Strongly coupled fermionic probe for nonequilibrium thermometry

TL;DR

This paper investigates the measurement sensitivity of a strongly coupled fermionic probe for nonequilibrium thermometry, revealing non-Markovian effects that enhance quantum Fisher information and proposing optimal interrogation times.

Contribution

It introduces a detailed analysis of non-Markovian dynamics in fermionic thermometry, showing how they can be exploited to improve measurement sensitivity and identifying optimal measurement times.

Findings

QFI shows non-monotonic behavior due to non-Markovian effects

Maximum QFI rate occurs at a finite time t*

Collective fermionic probes can enhance measurement precision

Abstract

We characterise the measurement sensitivity, quantified by the Quantum Fisher Information (QFI), of a single-fermionic thermometric probe strongly coupled to the sample of interest, a fermionic bath, at temperature $T$. For nonequilibrium protocols, in which the probe is measured before reaching equilibrium with the sample, we find new behaviour of the measurement sensitivity arising due to non-Markovian dynamics.
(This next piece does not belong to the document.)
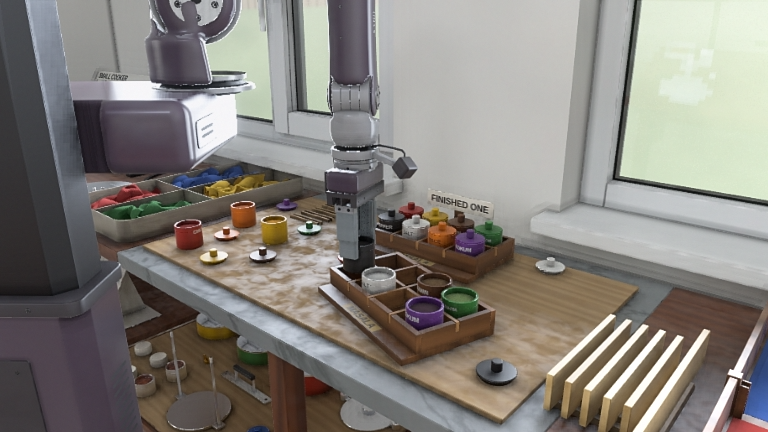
First, we show that the QFI displays a highly non-monotonic behaviour in time, in contrast to the Markovian case where it grows monotonically until equilibrium, so that non-Markovian revivals can be exploited to reach a higher QFI. Second, the QFI rate is maximised at a finite interrogation time $t^*$, which we characterize, in contrast to the solution $t^* \rightarrow 0$ known in the Markovian limit [Quantum 6, 869 (2022)]. Finally, we consider probes make up of few fermions and discuss different collective enhancements in the measurement precision.